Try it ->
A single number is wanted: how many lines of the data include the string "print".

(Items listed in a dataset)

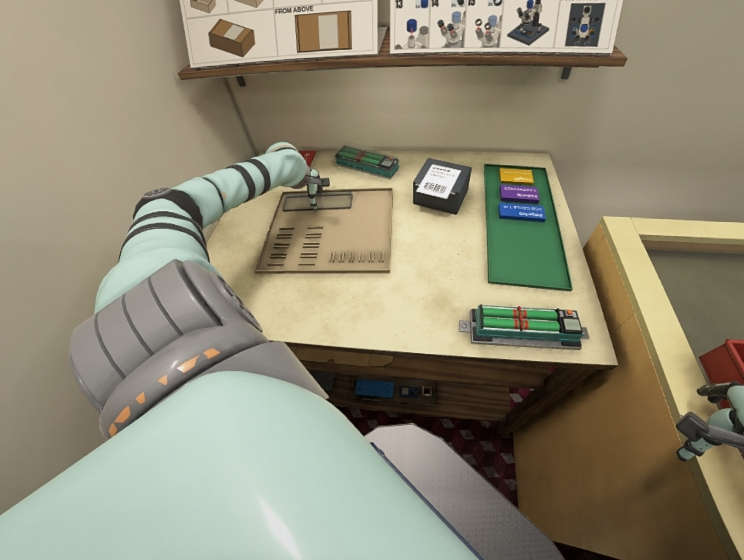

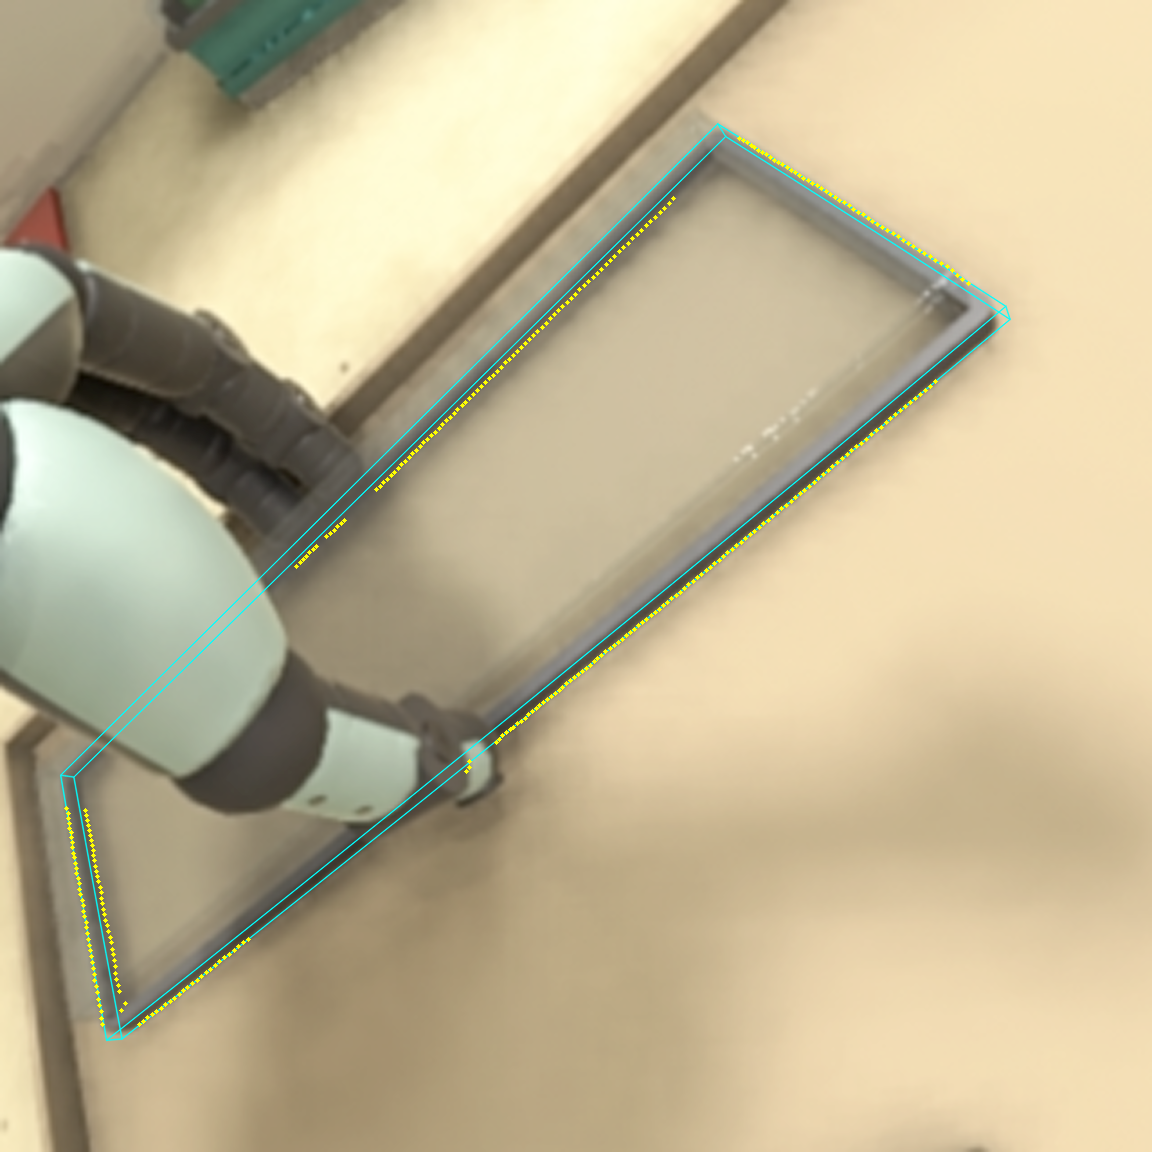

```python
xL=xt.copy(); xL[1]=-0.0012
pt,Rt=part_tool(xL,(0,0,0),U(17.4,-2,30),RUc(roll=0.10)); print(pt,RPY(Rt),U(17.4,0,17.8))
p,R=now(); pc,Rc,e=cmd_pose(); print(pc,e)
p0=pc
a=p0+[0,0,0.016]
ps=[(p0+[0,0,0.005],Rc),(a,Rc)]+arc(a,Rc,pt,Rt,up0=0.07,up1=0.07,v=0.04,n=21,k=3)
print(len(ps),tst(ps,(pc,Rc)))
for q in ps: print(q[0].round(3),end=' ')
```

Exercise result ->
4